Desde que Homero relató las aventuras de Ulises, las playas de Ítaca han sido un símbolo de esperanza. Para algunos, Ítaca es el territorio de la infancia o el de la juventud, para otros es una utopía imposible y para muchos, el lugar al que volver tras las arduas tormentas de la vida.
Este año difícil, de incomunicación, miedos y preocupaciones ha supuesto una verdadera odisea. Encerrados en nuestras casas, hemos estado aislados como si viviésemos en un barco alejado del mundo. Jesús Montes ha estado también aislado pero no inactivo. Desde su particular navío, varado entre los montes baztaneses, Jesús ha oteado el horizonte y ha soñado con volver a su Ítaca personal. En su caso, a la tierra de su infancia y su juventud, a las playas del Cantábrico y a los paseos por San Juan de Luz, Fuenterrabía o San Sebastián. Todo el universo estético de la costa vasca que se presenta como un paraíso de luz, joie de vivre y divertida felicidad.
Así, como Bach creó variaciones sobre un mismo tema, Montes ha desarrollado el núcleo de su exposición anual en torno a las playas. Un tema limitado y preciso: arena, bañistas, mar, acantilados, algunos edificios emblemáticos…, poco más. Pero no hay un cuadro igual a otro. Cada obra es una propuesta nueva, diferente, individual. Montes gira sobre sí mismo, cambia la luz, los colores o la perspectiva y encuentra siempre algo nuevo, una vuelta más donde expresar y plasmar la fuerza de su pintura.

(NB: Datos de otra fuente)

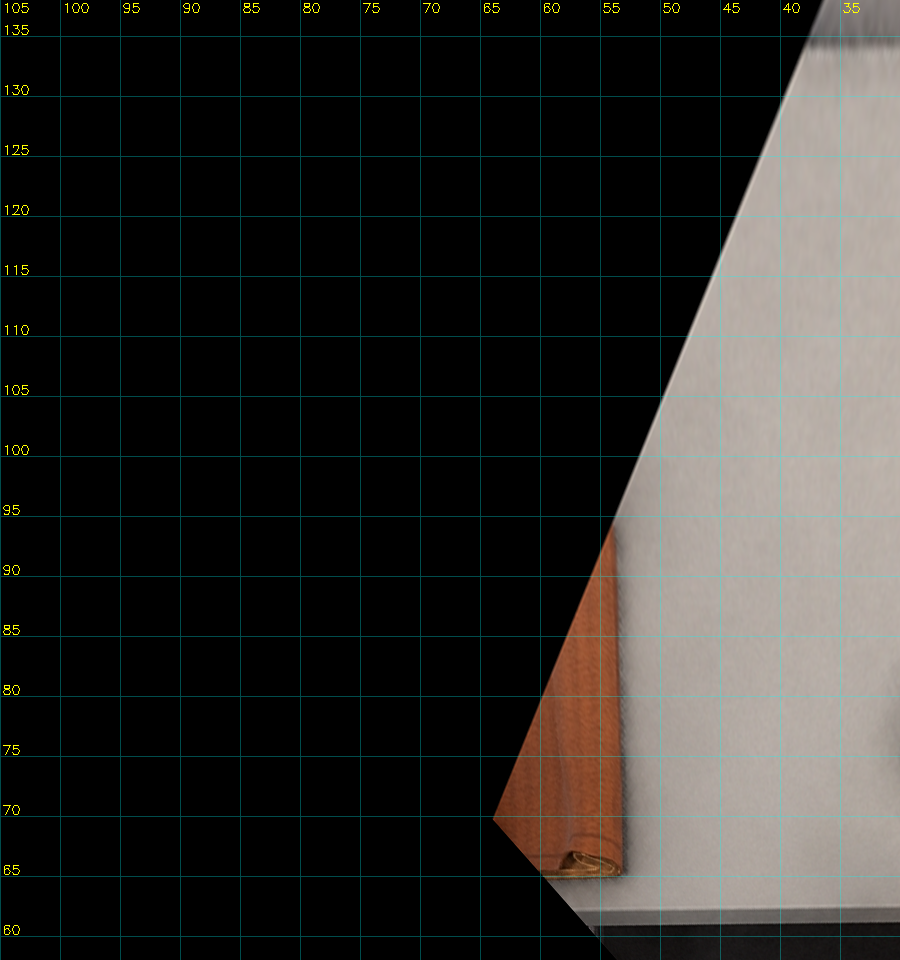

La clave de este conjunto de variaciones es el trabajo. Montes ha pintado sin descanso, tal vez porque ha encontrado en la pintura un refugio, en realidad todo un universo, donde seguir viviendo. Las playas de este año son un símbolo, un deseo de vivir, de escapar de nuestra situación y de encontrar, a través de los cuadros, una esperanza y un anhelo de mejora.
Las playas de Montes están por ello llenas de vida, de gente alegre que vuelve a reunirse y a compartir la felicidad que otorga el sol reflejado en las arenas de la playa y las olas del mar. Pero también encontramos escenas desiertas, otoñales, donde la mirada se vuelve admirativa y abstracta. En ellas deja a un lado la presencia del hombre para apreciar mejor la belleza armónica de la naturaleza, su fuerza interior. La mirada de Montes se torna romántica entonces y sus vacíos se llenan de pintura, de armonía estética, de equilibrio y de profundidad existencial.
Pero la creatividad de Jesús Montes es demasiado expansiva y por ello su exposición no se detiene en un único motivo. Como los movimientos de una sinfonía, otras estancias de la casa ofrecen distintas melodías y propuestas. Así, en las paredes del estudio recupera sus vistas de París y de Madrid y en el horno, como escondidas a las miradas indiscretas, se han refugiado sus mujeres, vendedoras de pescado en esta ocasión, que dan de nuevo un toque de humanidad a sus playas y sus costas.
Jesús Montes ha vuelto a darnos una lección tanto pictórica como vital. Su exposición es un deseo por recuperar pronto la alegría social que conocimos, pero también un ejemplo magistral de pintura, de trabajo y de esfuerzo. Cada obra está peleada, corregida y repensada. Y ese empeño intenso, presente en todos y cada uno de sus lienzos, es lo que explica finalmente el interés, la fuerza creativa de este pintor, incansable y alegre. Un artista que, incluso en un año tan difícil, ha sabido ofrecernos, una vez más, el precioso regalo de su arte y su mirada.